Sebagian besar negara UE memiliki undang-undang khusus tentang kerja jarak jauh, meskipun dengan pendekatan yang berbeda. Banyak negara lain sedang mempertimbangkannya melalui amandemen, ekstensi, atau konvensi.

Ketika pekerjaan rumahan tumbuh dalam beberapa tahun terakhir, hak untuk memutuskan hubungan pekerja seperti memungkinkan staf untuk mengabaikan masalah pekerjaan di luar jam kerja formal diadopsi. Upaya ini sebelum pandemi sudah coba diterapkan di negara-negara seperti Jerman, Prancis, Italia, Spanyol, dan Belgia, kemudian ini sekarang menjadi standar hampir di semua negara.

Tapi Portugal mengambil konsep itu selangkah lebih maju, dengan mengalihkan tanggung jawab ke perusahaan. "Pemberi kerja memiliki kewajiban untuk menahan diri dari menghubungi karyawan di luar jam kerja, kecuali dalam situasi force majeure," uja aturan baru yang berarti peristiwa yang tidak terduga atau tidak dapat dikendalikan.

Orang tua atau pengasuh dengan anak-anak hingga delapan tahun memiliki hak untuk bekerja dari rumah jika mereka memilih. Kondisi ini bisa dilakukan selama jenis pekerjaan yang mereka lakukan sesuai dengan teleworking.

Denda untuk perusahaan yang melanggar hukum mencapai hampir 10.000 euro untuk setiap pelanggaran. Aturan Portugis dimaksudkan untuk mengatasi kelemahan dari apa yang dikenal sebagai WFH.

Hanya ada satu masalah, yaitu hukum mungkin tidak berfungsi. Kritikus mengatakan aturan baru itu setengah matang, kurang detail dan tidak layak. Mereka bahkan mungkin menjadi bumerang dengan membuat perusahaan enggan mengizinkan bekerja dari rumah sama sekali.

 

"Hukum ditulis dengan buruk dan tidak memenuhi kebutuhan siapa pun. Itu tidak baik untuk siapa pun. Itu tidak masuk akal," kata pengacara ketenagakerjaan di PLMJ, salah satu firma hukum utama Portugal, Jose Pedro Anacoreta.

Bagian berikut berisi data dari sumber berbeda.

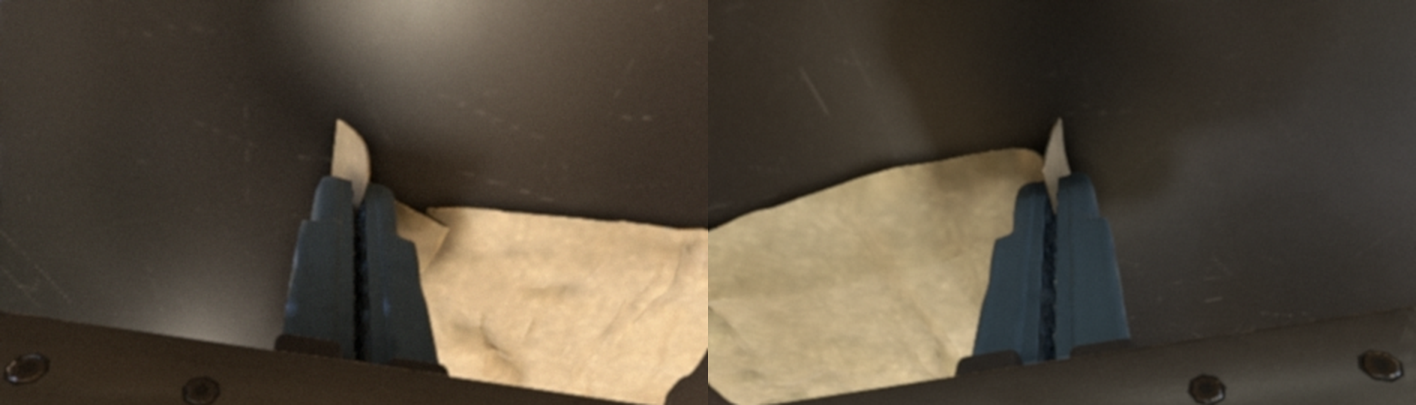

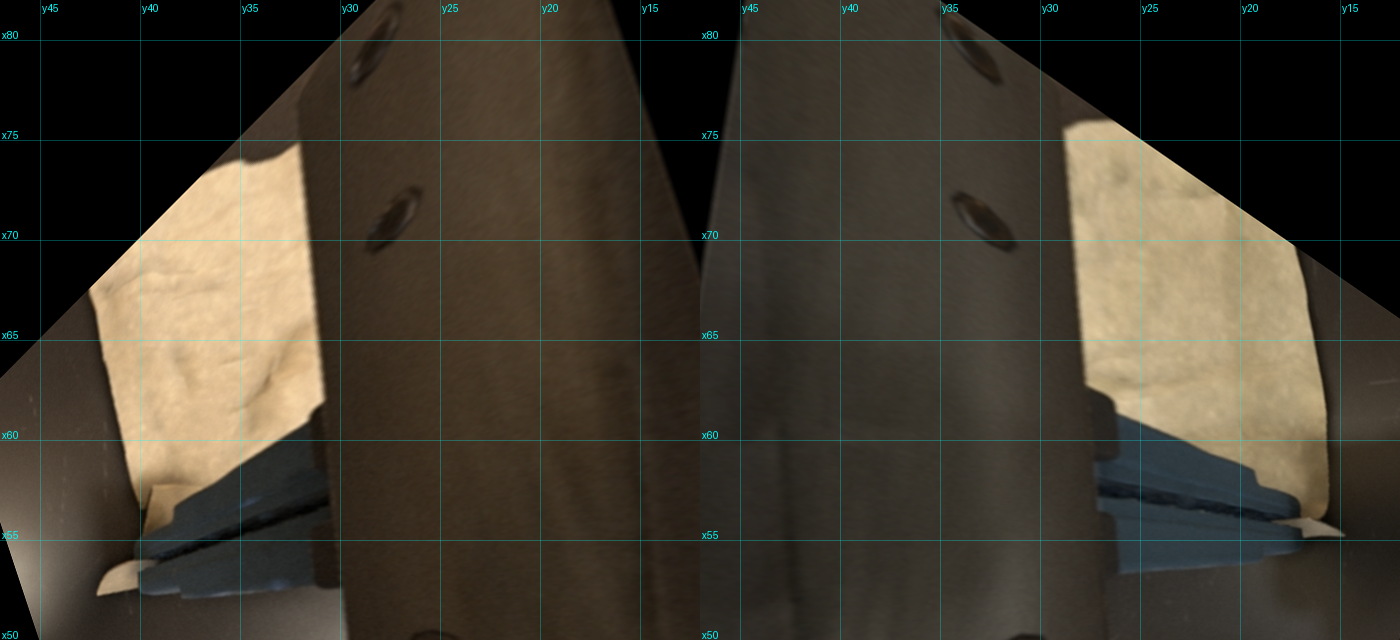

Pekerja di bidang komunikasi di Lisbon, Andreia Sampaio, setuju dengan tujuan undang-undang tersebut. Hanya saja,  dia menganggapnya terlalu umum dan akan sangat sulit untuk ditegakkan.

"Kita harus memiliki akal sehat. Kita harus menilai setiap kasus berdasarkan kemampuannya," katanya, menambahkan bahwa dia tidak keberatan dihubungi di luar jam jika itu masalah yang mendesak.

Didorong oleh pandemi tetapi dirancang untuk diterapkan di masa depan, undang-undang baru Portugal ini dapat mulai berlaku segera setelah 1 Desember. Sebagian besar merupakan gagasan dari Partai Sosialis kiri-tengah, yang telah memerintah Portugal sejak 2015.

Menjelang pemilihan untuk pemerintahan baru pada 30 Januari, partai berkuasa ini ingin memoles kredensial progresifnya dan mengibarkan spanduk tentang hak-hak pekerja. Namun, banyak pertanyaan praktis, seperti haruskah staf dikeluarkan dari daftar surel perusahaan ketika shift mereka selesai dan kemudian dimasukkan kembali ketika mereka mulai bekerja lagi? Bagaimana dengan orang Eropa yang bekerja di pasar keuangan dan perlu mengetahui apa yang terjadi di negara lain dan memiliki rekan kerja yang bekerja di zona waktu yang berbeda?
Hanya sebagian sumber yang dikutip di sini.